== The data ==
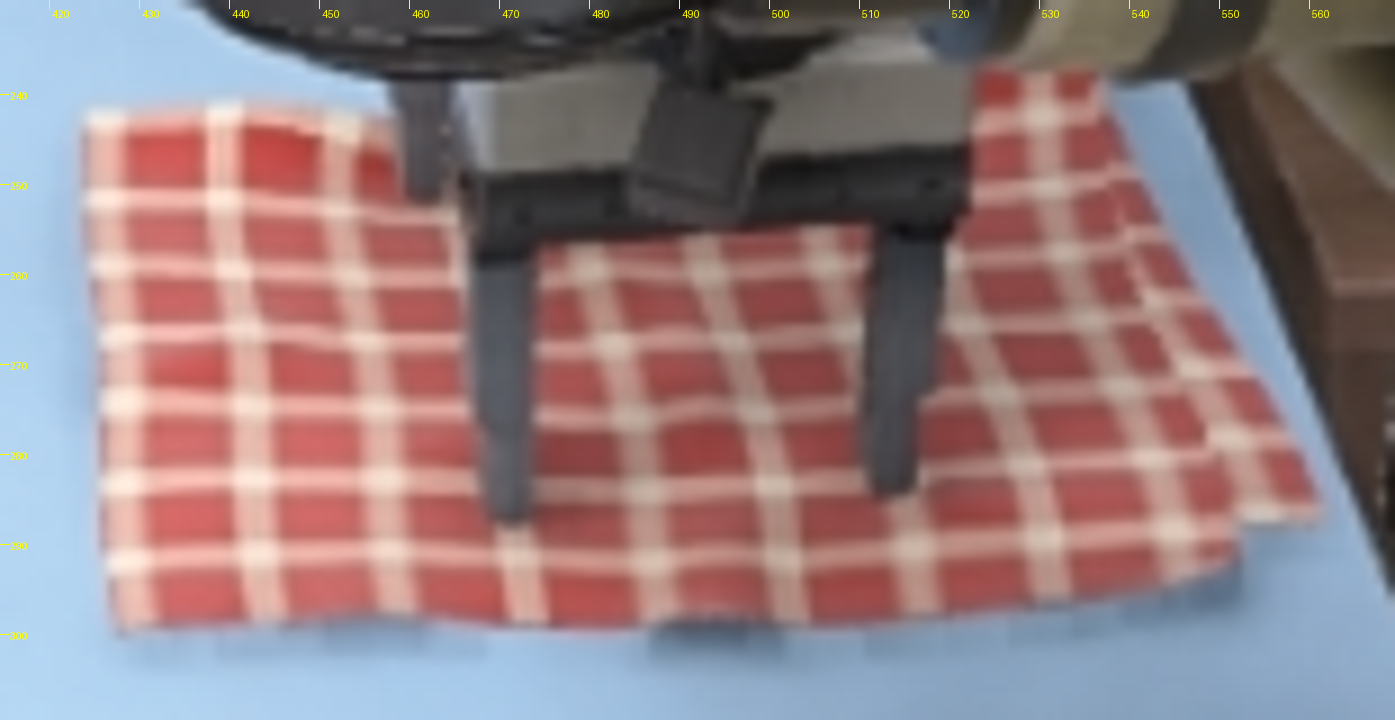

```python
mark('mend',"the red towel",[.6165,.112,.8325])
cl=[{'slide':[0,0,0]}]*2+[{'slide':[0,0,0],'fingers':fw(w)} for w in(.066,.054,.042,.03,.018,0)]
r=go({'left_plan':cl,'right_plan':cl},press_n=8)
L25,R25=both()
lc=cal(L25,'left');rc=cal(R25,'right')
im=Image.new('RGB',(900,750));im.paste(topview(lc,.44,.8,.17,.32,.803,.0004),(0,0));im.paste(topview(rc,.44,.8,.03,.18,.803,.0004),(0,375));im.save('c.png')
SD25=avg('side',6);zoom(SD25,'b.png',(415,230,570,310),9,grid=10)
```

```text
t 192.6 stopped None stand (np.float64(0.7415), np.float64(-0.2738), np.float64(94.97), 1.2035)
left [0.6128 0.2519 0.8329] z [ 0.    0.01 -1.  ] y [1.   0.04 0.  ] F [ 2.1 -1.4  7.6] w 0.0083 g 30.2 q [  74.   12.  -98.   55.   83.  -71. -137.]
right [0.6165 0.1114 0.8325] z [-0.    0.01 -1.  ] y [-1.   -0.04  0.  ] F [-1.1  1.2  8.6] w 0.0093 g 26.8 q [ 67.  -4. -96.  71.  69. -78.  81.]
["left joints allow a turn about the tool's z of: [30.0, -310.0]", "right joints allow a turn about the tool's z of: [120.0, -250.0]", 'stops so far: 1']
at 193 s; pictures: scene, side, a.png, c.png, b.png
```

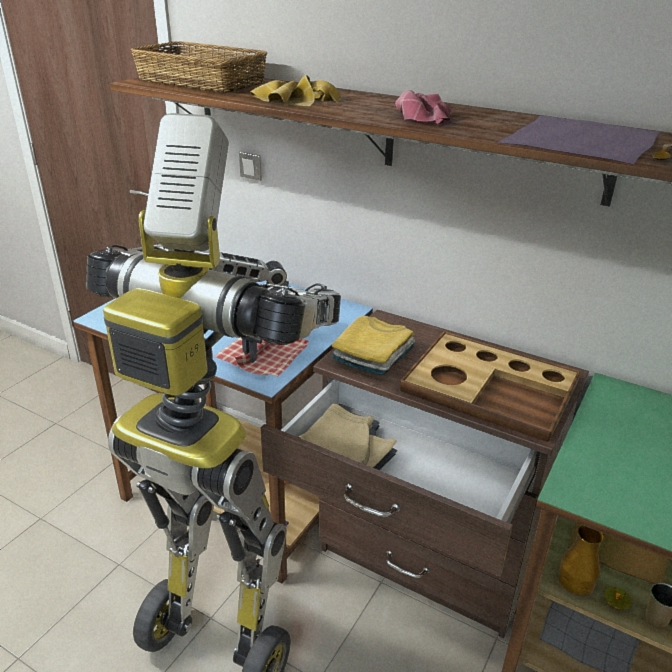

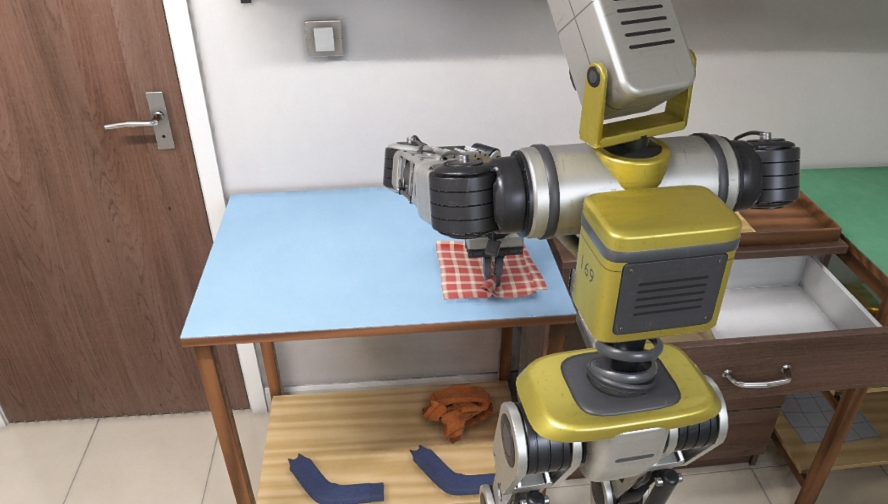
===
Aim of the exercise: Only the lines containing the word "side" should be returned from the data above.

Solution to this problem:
SD25=avg('side',6);zoom(SD25,'b.png',(415,230,570,310),9,grid=10)
at 193 s; pictures: scene, side, a.png, c.png, b.png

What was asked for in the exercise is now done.